All Of Bobby Jindal's Legitimately Awful Policies (That We Know About)
On Wednesday, Louisiana governor Bobby Jindal announced that he is entering the 2016 presidential race. Jindal has served as Louisiana's governor since 2008, and has had a solidly Republican political record. He joins the race as the 13th Republican to throw their hat in the ring. Perhaps the number 13 should be given special heed in this case, as a Jindal presidency would spell bad luck for many Americans. Bobby Jindals' politics are scary, and his candidacy is not one I am excited about. I don't think he really stands a chance against other more powerful candidates in his party, but knowing that he now has a national audience to impart his opinions to is unsettling.
To call Jindal an ultra-conservative would not be an exaggeration. in fact it might be toning things down a tad. Jindal leans very far to the right on every major issue, which is often bad news for women, the environment, and education. We can only speculate on any additional beliefs and policies he will suggest in his attempts to sway conservative voters in the coming months, but I can say confidently that I won't be happy to hear about any of it. So that you're armed and prepared for what is to come during Jindal's campaign, here is a summary of some of his most harmful policies.
So much so that he actually compared pro-choice policies to slavery in America in his 2010 book, Leadership and Crisis :
America's Judeo-Christian heritage commands us to help the help-less and demands that we protect innocent human life. Yes, this is a demand, not an option. America is a place that actively strives to protect its most vulnerable members. Undoubtedly, we as a country have made wrong turns over the years--we tolerated slavery after all.
Well I guess we know how much we can count on Jindal to have our backs on abortion.
Against Same-Sex Marriage
In that same book, Jindal appears to want us to feel bad for him because his same-sex marriage views are extremely outdated. He writes,
The elite press, having heard rumors that I am well-educated and maybe even halfway smart, invariably start with the same line of questioning, "How could you, an educated person, oppose same sex marriage? Or favor intelligent design? Or be a Republican? Or not drink Frappucino?"
When I speak to national reporters, some shoot me a mock sympathetic look, as if to say, "It's okay, I know you can't really believe those things, I know you just have to say that stuff to get elected here in the Deep South." They believe either I don't really hold these socially conservative viewpoints, or I'm really not that smart.
I mean, are those two assumptions really that unreasonable?

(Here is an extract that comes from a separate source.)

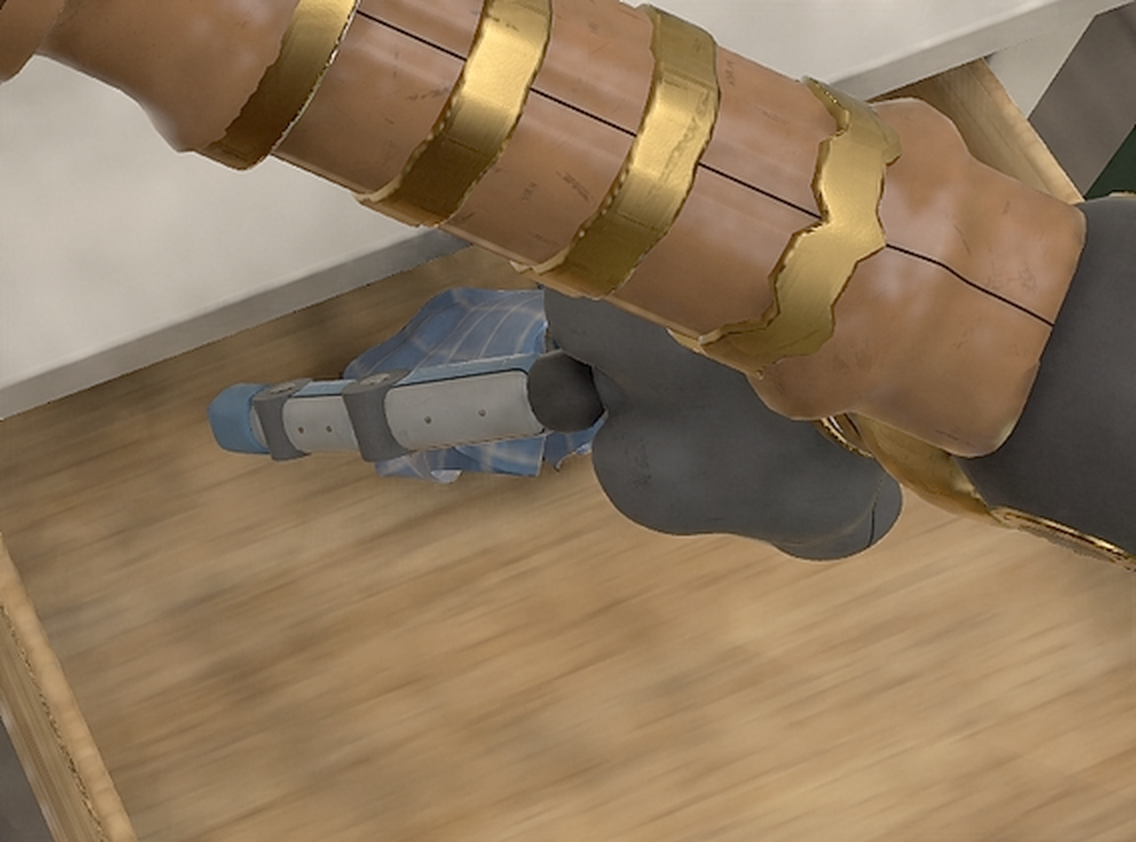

Doesn't Quite Understand Climate Change
While he has conceded that human behavior does play some role in climate change, he doesn't seem to fully grasp exactly how human behavior is harmful to the environment. I say this because he went berserk on President Obama after the president stalled on approving the Keystone XL pipeline:
There are no logical reasons to oppose construction of the pipeline other than an irrational liberal ideology that blindly and unscientifically opposes all forms of energy which they themselves do not deem to be sufficiently ‘"green" or ‘"renewable."

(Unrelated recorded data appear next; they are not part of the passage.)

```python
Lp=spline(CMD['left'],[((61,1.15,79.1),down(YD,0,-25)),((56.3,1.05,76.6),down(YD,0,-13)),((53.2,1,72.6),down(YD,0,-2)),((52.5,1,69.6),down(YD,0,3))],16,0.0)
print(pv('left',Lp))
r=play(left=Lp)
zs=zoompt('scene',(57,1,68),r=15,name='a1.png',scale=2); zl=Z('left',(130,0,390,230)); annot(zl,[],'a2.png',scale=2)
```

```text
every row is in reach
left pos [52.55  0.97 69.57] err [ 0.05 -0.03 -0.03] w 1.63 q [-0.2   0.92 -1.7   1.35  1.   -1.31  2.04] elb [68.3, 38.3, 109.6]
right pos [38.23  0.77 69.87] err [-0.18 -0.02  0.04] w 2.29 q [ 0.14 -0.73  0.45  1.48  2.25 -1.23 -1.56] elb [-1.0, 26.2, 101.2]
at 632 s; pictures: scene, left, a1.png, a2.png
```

Not only is this lovely excerpt evidence that Jindal favors hyperbolic rhetoric over actual arguments, but also demonstrates that he missed the many memos that unequivocally stated that the Keystone pipeline would have disastrous environmental impacts, including a huge increase in greenhouse emissions. This information came from scientists and everything, Bobby!

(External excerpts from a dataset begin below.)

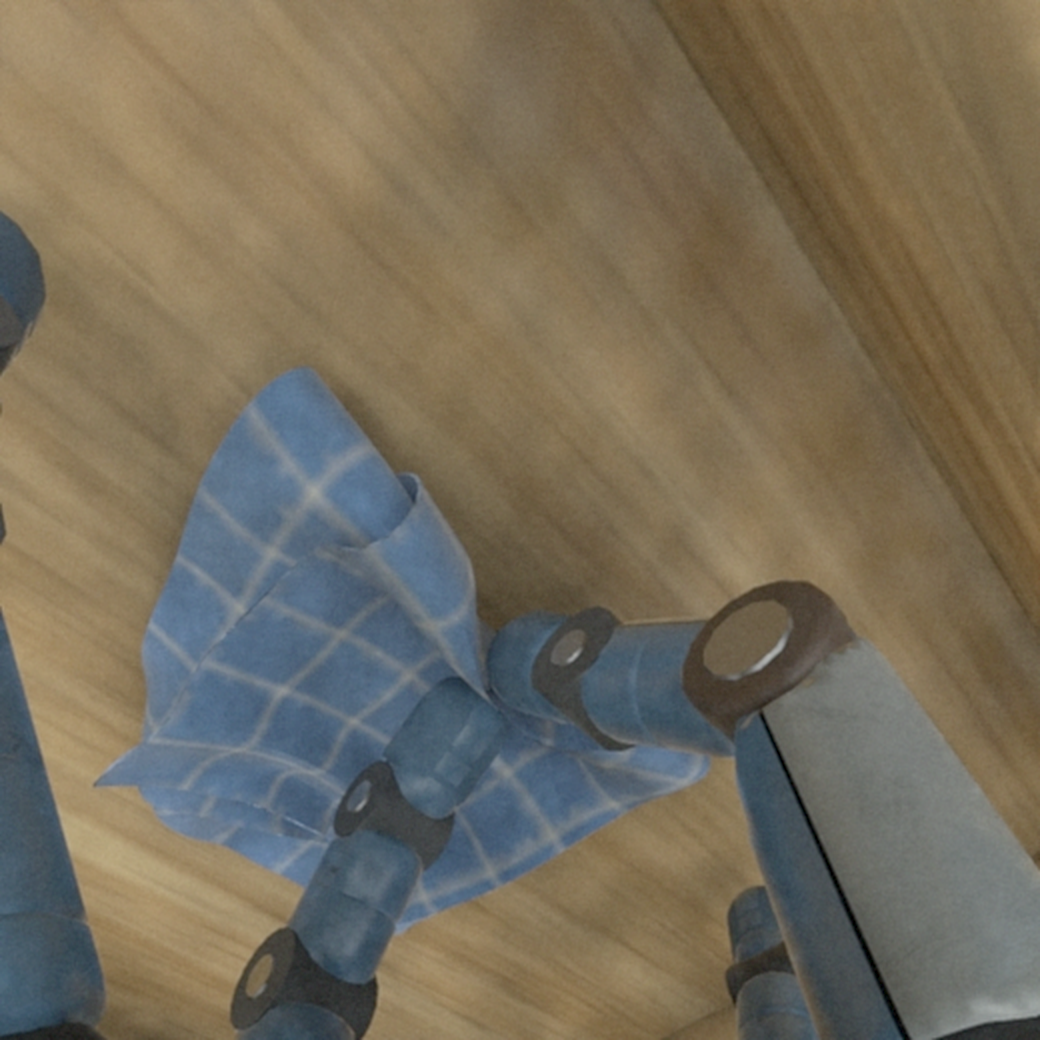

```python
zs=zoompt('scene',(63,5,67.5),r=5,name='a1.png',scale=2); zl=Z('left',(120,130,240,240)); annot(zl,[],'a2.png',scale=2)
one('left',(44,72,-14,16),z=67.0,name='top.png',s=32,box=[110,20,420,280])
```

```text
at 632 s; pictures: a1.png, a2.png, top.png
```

Favors Hugging And Praying Over Policy Change
At least when it comes to gun laws, apparently. In a super classy move last Thursday, Jindal went to town on Obama again, but this time accusing him of pandering to his base when the president called for changes in our gun laws following the tragedy in Charleston, South Carolina. Jindal stated that the president should be
Hugging these families [of the victims], and praying for these families.
I don't see why hugging and wanting to make it harder for people to get murdered due to gun violence have to be mutually exclusive, but okay.
Does Not Support Federal Health Insurance
Jindal is very big on admonishing any use of "top down" government policies, and apparently government subsidized health insurance is not an exception. Instead of providing well-reasoned criticisms, Jindal preferred to point out that the marketplace health insurance website had difficulties launching.
The disastrous rollout [sic] of Obamacare is a case in point that we don't need top-down, one-size-fits-all federal mandates, and instead should continue to focus on health care solutions that make sense for Louisiana. Obamacare needs to be repealed. The dysfunction of the website and the President's broken promises on being able to keep your health plan are just the tip of the iceberg in regards to the problems with this law.
While tech issues with the start of Obamacare were unfortunate, I am not sure that I understand why that means Americans shouldn't have subsidized health insurance. I pass the question back to Jindal.
I suppose it could be mildly entertaining (in a dark and depressing way) to hear more of Jindal's hyperbolic and misguided rhetoric for as long as his campaign funds hold out. In a sense it could be seen as a reality check. This is what a legitimate contender for the nomination of the Republican party looks like in 2015. It's something to keep an eye on (when your eyes aren't rolling out of your head, of course), because these are, unfortunately, representative of many policy-makers in Jindal's cohort.